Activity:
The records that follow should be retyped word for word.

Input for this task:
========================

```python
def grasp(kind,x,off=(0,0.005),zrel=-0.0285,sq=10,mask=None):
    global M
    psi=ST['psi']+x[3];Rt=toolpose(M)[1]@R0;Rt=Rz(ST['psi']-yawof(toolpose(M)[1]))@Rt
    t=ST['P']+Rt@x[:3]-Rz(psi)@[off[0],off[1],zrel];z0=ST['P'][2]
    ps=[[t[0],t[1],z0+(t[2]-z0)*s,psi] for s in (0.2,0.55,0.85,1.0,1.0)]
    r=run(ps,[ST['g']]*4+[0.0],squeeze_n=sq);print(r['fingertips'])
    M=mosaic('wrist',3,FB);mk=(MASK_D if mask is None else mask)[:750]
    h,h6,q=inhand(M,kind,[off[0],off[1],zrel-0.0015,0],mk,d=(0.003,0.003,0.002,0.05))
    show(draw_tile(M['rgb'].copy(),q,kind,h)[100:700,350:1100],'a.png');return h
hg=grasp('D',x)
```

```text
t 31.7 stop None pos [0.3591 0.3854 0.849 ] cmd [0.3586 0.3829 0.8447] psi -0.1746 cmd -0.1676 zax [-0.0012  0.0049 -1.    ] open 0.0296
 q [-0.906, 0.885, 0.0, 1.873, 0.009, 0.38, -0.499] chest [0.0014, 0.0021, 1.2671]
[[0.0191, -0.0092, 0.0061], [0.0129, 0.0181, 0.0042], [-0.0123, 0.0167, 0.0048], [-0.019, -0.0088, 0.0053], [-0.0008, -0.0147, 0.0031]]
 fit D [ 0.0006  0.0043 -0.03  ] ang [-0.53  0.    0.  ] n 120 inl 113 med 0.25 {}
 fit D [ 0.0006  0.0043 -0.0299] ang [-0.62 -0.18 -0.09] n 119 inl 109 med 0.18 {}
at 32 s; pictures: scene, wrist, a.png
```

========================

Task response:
```python
def grasp(kind,x,off=(0,0.005),zrel=-0.0285,sq=10,mask=None):
    global M
    psi=ST['psi']+x[3];Rt=toolpose(M)[1]@R0;Rt=Rz(ST['psi']-yawof(toolpose(M)[1]))@Rt
    t=ST['P']+Rt@x[:3]-Rz(psi)@[off[0],off[1],zrel];z0=ST['P'][2]
    ps=[[t[0],t[1],z0+(t[2]-z0)*s,psi] for s in (0.2,0.55,0.85,1.0,1.0)]
    r=run(ps,[ST['g']]*4+[0.0],squeeze_n=sq);print(r['fingertips'])
    M=mosaic('wrist',3,FB);mk=(MASK_D if mask is None else mask)[:750]
    h,h6,q=inhand(M,kind,[off[0],off[1],zrel-0.0015,0],mk,d=(0.003,0.003,0.002,0.05))
    show(draw_tile(M['rgb'].copy(),q,kind,h)[100:700,350:1100],'a.png');return h
hg=grasp('D',x)
```

```text
t 31.7 stop None pos [0.3591 0.3854 0.849 ] cmd [0.3586 0.3829 0.8447] psi -0.1746 cmd -0.1676 zax [-0.0012  0.0049 -1.    ] open 0.0296
 q [-0.906, 0.885, 0.0, 1.873, 0.009, 0.38, -0.499] chest [0.0014, 0.0021, 1.2671]
[[0.0191, -0.0092, 0.0061], [0.0129, 0.0181, 0.0042], [-0.0123, 0.0167, 0.0048], [-0.019, -0.0088, 0.0053], [-0.0008, -0.0147, 0.0031]]
 fit D [ 0.0006  0.0043 -0.03  ] ang [-0.53  0.    0.  ] n 120 inl 113 med 0.25 {}
 fit D [ 0.0006  0.0043 -0.0299] ang [-0.62 -0.18 -0.09] n 119 inl 109 med 0.18 {}
at 32 s; pictures: scene, wrist, a.png
```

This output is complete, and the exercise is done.